Mamberamo sunbird
- Conservation status: Least Concern (IUCN 3.1)

Scientific classification
- Kingdom: Animalia
- Phylum: Chordata
- Class: Aves
- Order: Passeriformes
- Family: Nectariniidae
- Genus: Cinnyris
- Species: C. idenburgi
- Binomial name: Cinnyris idenburgi Rand, 1940

= Mamberamo sunbird =

- Genus: Cinnyris
- Species: idenburgi
- Authority: Rand, 1940
- Conservation status: LC

Species of bird

The Mamberamo sunbird or Rand's sunbird, (Cinnyris idenburgi) is a species of bird in the sunbird family Nectariniidae that is found in northern New Guinea. It was formerly considered to be a subspecies of the olive-backed sunbird, now renamed the garden sunbird (Cinnyris jugularis).

==Taxonomy==
The Mamberamo sunbird was formally described in 1940 by the Canadian zoologist Austin L. Rand based on specimens that had been collected near the Idenburg River (now the Taritatu River), a tributary of the Mamberamo River in northern New Guinea. Rand considered it to be a subspecies of the olive-backed sunbird, now renamed the garden sunbird, and coined the trinomial name Cinnyris jugularis idenburgi. The Mamberamo sunbird is now treated as a separate species based on the difference in the colouring of the male plumage. The species is monotypic: no subspecies are recognised.

==Description==
The Mamberamo sunbird is 10–11.4 cm in length. The male weighs 6.7–11.9 g, the female 6–10 g. The species is sexual dimorphic. The male is dark olive-green above with black remiges and a black tail with the outer feathers tipped with grey. The are orange. The underparts are black with a blue-green gloss. The iris is dark brown and the legs are black. The female is pale brown above, yellow below with a whitish throat. There is very little published information on this species.
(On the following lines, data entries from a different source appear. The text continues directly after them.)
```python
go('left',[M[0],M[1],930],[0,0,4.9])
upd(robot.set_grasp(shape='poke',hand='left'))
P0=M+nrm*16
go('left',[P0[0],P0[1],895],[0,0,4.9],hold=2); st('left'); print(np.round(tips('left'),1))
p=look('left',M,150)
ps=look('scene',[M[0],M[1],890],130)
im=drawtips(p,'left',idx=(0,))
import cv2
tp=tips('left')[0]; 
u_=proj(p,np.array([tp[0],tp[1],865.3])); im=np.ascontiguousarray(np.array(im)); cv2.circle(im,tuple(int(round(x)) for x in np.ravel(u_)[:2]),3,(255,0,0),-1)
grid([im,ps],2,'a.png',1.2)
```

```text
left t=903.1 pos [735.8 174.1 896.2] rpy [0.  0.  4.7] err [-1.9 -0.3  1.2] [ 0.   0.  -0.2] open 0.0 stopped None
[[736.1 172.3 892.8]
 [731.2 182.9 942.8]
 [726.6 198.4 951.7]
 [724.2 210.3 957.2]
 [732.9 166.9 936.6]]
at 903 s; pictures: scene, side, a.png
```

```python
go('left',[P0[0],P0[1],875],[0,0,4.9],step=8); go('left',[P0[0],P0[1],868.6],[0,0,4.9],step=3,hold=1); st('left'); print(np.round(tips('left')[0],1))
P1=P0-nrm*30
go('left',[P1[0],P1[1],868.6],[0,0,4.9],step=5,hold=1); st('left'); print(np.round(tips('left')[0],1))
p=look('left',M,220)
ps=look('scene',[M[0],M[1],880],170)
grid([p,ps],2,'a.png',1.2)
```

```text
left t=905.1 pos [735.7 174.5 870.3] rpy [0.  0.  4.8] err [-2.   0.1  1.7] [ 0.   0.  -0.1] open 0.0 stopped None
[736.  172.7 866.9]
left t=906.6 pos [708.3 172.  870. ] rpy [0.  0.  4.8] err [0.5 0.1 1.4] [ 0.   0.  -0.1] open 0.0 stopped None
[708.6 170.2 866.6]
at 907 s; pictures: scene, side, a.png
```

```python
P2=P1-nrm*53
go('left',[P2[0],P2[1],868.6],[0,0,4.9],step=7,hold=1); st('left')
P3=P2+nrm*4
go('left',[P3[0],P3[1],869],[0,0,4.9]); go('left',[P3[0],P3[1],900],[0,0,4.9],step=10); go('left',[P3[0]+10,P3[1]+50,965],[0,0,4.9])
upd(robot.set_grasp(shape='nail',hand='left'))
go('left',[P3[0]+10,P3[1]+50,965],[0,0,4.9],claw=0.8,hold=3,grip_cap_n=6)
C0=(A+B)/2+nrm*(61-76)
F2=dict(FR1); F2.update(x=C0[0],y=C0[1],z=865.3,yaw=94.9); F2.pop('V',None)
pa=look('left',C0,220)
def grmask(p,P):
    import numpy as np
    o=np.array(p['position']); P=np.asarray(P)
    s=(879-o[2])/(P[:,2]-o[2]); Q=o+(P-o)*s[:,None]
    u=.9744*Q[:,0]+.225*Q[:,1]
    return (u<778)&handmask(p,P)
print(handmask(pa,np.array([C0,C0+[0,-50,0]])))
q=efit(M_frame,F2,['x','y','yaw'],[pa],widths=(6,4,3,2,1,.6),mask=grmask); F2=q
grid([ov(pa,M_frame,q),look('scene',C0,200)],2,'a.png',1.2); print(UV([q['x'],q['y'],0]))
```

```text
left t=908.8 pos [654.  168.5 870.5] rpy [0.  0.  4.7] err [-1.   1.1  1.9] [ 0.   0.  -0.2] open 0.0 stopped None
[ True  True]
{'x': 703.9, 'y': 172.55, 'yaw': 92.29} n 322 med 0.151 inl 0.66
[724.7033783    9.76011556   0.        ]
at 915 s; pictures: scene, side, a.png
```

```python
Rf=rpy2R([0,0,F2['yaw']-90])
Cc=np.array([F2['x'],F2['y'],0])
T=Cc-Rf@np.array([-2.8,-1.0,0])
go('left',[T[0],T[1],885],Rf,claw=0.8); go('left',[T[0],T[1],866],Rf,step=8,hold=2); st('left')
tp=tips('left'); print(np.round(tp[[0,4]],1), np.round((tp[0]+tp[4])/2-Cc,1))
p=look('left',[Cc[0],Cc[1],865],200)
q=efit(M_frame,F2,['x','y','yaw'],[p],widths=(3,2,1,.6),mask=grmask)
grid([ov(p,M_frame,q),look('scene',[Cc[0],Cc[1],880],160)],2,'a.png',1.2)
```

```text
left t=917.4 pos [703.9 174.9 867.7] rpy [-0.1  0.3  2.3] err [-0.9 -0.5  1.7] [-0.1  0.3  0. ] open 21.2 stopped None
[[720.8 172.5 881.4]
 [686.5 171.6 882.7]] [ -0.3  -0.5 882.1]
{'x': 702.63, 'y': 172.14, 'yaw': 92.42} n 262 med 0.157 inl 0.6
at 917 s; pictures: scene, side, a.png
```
==Distribution and habitat==
The Mamberamo sunbird is found in the north of New Guinea. It occupies various habitats including forest edge and open scrub.

==Behaviour and ecology==
===Breeding===
The elongated hanging nest is 30–60 cm in length and has a hooded side entrance. It is usually placed between 0.5 and 1.5 m above the ground but can occasionally be as high as 10 m. It is constructed by the female using grass, bark, moss, lichens, leaf fragments, vegetable fibres and spider webs. The clutch of 1–3 eggs is incubated by the female. The eggs hatch after 11–16 days and the young are then fed by both parents. The chicks fledge after 13–16 days. Normally several broods are raised each year.

===Feeding===
It forages either singly or in small groups. The diet consists of small insects, spiders, nectar and small fruit.